Id., ¶ 42 (citations omitted; brackets in Olson ). Furthermore, while “we must read insurance policies from the standpoint of a reasonable insured,” see Sobieski v. Farmers Ins. Exch., 181 Wis.2d 324, 331, 510 N.W.2d 796 (Ct.App.1993), “[w]e will not interpret a policy ‘to provide coverage for risks that the insurer did not contemplate or underwrite and for which it has not received a premium,’ “ see Langridge, 275 Wis.2d 35, ¶ 15 (citation omitted).

 

 

  1. The Allstate Policy

¶ 12 It is undisputed that Allstate issued a policy of liability insurance to the Russells and that the policy was in effect on the date of the accident. It is also undisputed that the only vehicle listed on the Allstate insurance policy was the Russells’ mini-van, a 2000 Oldsmobile Silhouette. This was the only vehicle the Russells owned, and the Russells never obtained private insurance coverage for the Hertz vehicles that Ryan Russell had access to as a result of his employment.

 

¶ 13 Per the terms of the Allstate policy, Allstate insured the vehicle named in the policy (the 2000 Oldsmobile Silhouette), and the policy also provided coverage for liabilities incurred while the Russells were driving certain non-owned vehicles as described in the policy. As previously explained, the Allstate policy defines “Insured Autos,” in relevant part, as including: “A non-owned auto used with the permission of the owner. This auto must not be available or furnished for the regular use of a person insured.” The parties do not dispute that Hertz owned the vehicle Hope Russell was driving at the time of the accident or that Hope Russell had permission to drive the Hertz vehicle at the time of the accident. Because there is no dispute that Russell was driving a non-owned vehicle with permission at the time of the accident, the coverage dispute centers on the second sentence of the policy language at issue, which excludes certain non-owned autos driven with the owner’s permission from coverage: “[t]his auto must not be available or furnished for the regular use of a person insured.”

 

¶ 14 The appealing parties argue that the trial court’s decision must be reversed because the “drive other car” exclusion does not apply and therefore coverage exists under the Allstate policy because the Chevy Traverse falls within the definition of “Autos Insured.” According to the appealing parties, the “drive other car” exclusion does not preclude coverage because the vehicle Hope Russell was driving at the time of the accident—the Chevy Traverse—was not a vehicle that was regularly made available for her use. Allstate, to the contrary, argues that all Hertz vehicles must be considered in determining whether the “drive other car” exclusion applies and that the analysis must also include whether the Hertz vehicles were made available for Ryan Russell’s regular use because he is also an insured under the Allstate policy.

 

¶ 15 We conclude that the proper analysis under the “drive other car” exclusion focuses on the specific vehicle for which coverage is being determined and that the “regular use” analysis looks to whether the specific vehicle was “available or furnished for the … regular use” of the insured driving that vehicle when the accident occurred.

 

 

  1. The “drive other car” exclusion requires a vehicle specific analysis.

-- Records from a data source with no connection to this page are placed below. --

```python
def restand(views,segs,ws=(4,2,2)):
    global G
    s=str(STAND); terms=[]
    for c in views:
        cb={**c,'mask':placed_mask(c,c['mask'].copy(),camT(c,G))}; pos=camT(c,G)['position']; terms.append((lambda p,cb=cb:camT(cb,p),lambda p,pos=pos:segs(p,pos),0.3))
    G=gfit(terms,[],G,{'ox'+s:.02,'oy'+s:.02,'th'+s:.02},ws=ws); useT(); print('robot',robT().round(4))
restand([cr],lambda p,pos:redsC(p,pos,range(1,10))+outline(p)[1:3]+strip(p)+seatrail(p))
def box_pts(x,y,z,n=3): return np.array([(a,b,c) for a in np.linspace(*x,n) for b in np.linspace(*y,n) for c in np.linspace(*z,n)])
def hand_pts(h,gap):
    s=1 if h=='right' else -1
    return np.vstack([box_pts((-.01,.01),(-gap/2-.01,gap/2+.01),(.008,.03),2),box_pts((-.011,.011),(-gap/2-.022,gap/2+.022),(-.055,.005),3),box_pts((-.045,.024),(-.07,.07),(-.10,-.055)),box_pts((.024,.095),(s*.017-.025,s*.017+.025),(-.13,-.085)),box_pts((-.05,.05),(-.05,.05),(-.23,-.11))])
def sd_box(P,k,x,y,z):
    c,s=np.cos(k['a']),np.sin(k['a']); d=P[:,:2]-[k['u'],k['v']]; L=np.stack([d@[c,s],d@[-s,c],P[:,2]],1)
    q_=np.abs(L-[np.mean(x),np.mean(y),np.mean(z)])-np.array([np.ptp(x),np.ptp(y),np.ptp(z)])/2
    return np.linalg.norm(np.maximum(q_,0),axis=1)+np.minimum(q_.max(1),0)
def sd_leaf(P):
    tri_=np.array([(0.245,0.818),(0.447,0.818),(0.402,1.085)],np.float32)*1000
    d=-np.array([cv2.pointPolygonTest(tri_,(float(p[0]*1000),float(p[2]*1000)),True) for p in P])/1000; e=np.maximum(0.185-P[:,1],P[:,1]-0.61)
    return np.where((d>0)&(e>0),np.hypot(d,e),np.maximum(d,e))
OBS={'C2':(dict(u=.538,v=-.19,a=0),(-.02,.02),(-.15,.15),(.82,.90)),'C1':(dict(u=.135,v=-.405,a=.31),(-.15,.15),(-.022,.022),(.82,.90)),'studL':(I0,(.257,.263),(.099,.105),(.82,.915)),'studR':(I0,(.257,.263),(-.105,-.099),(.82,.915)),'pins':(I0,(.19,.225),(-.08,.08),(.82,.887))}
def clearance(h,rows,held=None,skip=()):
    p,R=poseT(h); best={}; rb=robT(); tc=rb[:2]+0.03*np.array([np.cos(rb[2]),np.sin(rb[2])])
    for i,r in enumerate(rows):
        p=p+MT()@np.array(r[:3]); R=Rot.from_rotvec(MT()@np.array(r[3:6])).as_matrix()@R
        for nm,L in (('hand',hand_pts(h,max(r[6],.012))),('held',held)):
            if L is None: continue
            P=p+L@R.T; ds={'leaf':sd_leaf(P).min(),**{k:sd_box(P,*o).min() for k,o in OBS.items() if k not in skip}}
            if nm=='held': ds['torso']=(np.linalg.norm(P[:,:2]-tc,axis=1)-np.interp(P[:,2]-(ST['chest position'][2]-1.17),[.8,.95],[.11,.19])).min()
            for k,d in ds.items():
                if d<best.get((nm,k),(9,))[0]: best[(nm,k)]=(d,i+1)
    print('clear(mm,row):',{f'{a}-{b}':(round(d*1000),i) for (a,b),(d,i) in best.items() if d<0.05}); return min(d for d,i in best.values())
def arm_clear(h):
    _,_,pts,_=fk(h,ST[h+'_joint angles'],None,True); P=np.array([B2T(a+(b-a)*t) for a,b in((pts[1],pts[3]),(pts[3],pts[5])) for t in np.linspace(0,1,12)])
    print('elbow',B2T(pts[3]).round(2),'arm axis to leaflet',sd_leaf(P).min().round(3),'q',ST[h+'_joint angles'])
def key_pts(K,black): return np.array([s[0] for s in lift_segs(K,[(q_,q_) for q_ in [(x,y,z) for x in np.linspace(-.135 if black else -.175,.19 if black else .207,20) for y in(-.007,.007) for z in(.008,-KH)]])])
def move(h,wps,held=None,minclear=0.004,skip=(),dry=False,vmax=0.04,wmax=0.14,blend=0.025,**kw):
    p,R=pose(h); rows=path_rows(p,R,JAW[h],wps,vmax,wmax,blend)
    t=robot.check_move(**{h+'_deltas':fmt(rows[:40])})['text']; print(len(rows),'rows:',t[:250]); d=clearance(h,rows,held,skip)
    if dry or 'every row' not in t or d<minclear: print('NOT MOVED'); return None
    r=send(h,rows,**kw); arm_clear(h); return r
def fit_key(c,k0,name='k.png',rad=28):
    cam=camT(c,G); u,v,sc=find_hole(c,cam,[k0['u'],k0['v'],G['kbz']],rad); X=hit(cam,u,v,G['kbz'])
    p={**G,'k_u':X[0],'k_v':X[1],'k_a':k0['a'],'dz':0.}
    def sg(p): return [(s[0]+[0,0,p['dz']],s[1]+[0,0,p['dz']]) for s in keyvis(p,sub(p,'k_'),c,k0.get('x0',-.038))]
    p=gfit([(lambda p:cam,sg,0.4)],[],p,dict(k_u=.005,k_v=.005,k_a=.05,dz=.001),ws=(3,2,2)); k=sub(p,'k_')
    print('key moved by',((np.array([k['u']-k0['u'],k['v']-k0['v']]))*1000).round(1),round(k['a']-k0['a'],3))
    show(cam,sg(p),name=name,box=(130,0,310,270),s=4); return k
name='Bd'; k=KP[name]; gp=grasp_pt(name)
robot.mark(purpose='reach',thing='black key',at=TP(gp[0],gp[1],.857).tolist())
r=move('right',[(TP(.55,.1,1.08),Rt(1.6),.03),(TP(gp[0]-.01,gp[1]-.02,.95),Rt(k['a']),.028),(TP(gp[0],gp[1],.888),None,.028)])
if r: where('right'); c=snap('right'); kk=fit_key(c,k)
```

¶ 16 In construing the second sentence of the “drive other car” exclusion, the parties dispute whether the coverage analysis must focus on the Chevy Traverse or on the availability of the Hertz fleet of vehicles as a whole. We give insurance contract language its common, ordinary meaning from the viewpoint of a reasonable insured, Langridge, 275 Wis.2d 35, ¶ 14, and the specific sentence at issue states that “[t]his auto must not be available or furnished for the regular use of a person insured.” We begin our discussion with the question of whether the coverage analysis is vehicle specific because in this case, the Chevy Traverse was one of many vehicles in the Hertz fleet. If the coverage analysis is vehicle specific, it is necessary to consider only whether the Chevy Traverse was “available or furnished for the regular use of a person insured.” If the coverage analysis is not vehicle specific, however, the availability of the entire Hertz fleet must be considered.

 

¶ 17 We conclude that the “drive other car” exclusion clearly and unambiguously provides that the coverage analysis is specific to the vehicle for which coverage is sought, particularly as to the question of whether the Chevy Traverse was “available or furnished for the regular use of a person insured.”7 The phrase beginning with “[t]his auto” unquestionably modifies the clause’s first sentence, which states that an auto insured under the Allstate policy includes “[a] non-owned auto used with the owner’s permission.” The only reasonable reading of the first sentence is that the auto referred to is the specific auto for which coverage is sought. Because “[t]his auto” refers to the specific vehicle identified in the first sentence, it necessarily follows that the phrase “[t]his auto must not be available or furnished for … regular use” refers to the specific, non-owned vehicle used with the owner’s permission—here, the Chevy Traverse.

 

¶ 18 Allstate appears to recognize that the vehicle referred to in the first sentence of the “drive other car” exclusion is the specific vehicle being considered for coverage, as it states that “[w]hen this [vehicle specific] analysis is performed for the particular Chevy Traverse involved in the … accident, the Chevy Traverse satisfies the first sentence … because it was used with the owner Hertz’s permission.” Nevertheless, Allstate inexplicably argues that coverage is precluded because “as a particular, individual member of the Hertz fleet—it [the Chevy Traverse] had always been available for Ryan Russell’s use.” (Emphasis omitted.)

 

¶ 19 Allstate’s argument is unavailing, as Allstate fails to account for the actual policy language at issue. As explained, the first sentence of the “drive other car” exclusion—which Allstate drafted—clearly identifies a specific vehicle: the non-owned automobile the insured drove with permission. The second sentence narrows the circumstances in which the vehicle identified in the first sentence is insured under the Allstate policy: when it is not “available or furnished for the regular use of a person insured.” This language clearly and unambiguously indicates that the “regular use” analysis is specific to the vehicle for which coverage is sought, and Allstate fails to point to any language in its policy that suggests otherwise. Had Allstate intended the “regular use” analysis to apply to an entire fleet of vehicles rather than to a specific non-owned vehicle, it could have done so by drafting a more restrictive “drive other car” exclusion. It did not, and we will not do so on Allstate’s behalf.

 

¶ 20 The cases discussing “regular use” also generally apply the regular use analysis to the specific vehicle for which coverage is sought, further bolstering our conclusion. For example, in Hochgurtel v. San Felippo, 78 Wis.2d 70, 253 N.W.2d 526 (1977), the insured was driving a Ford truck that he did not own when he was involved in an accident, and the insurer argued that the trial court had erred in concluding that the Ford truck had not been “ ‘furnished or available’ for [the insured’s] ‘regular use.’ “ Id. at 77, 81–82. Similarly, in Westphal, the court applied the “regular use” analysis to the specific vehicle involved in an accident and for which insurance coverage was thereafter sought. See id., 266 Wis.2d 569, ¶¶ 15–18.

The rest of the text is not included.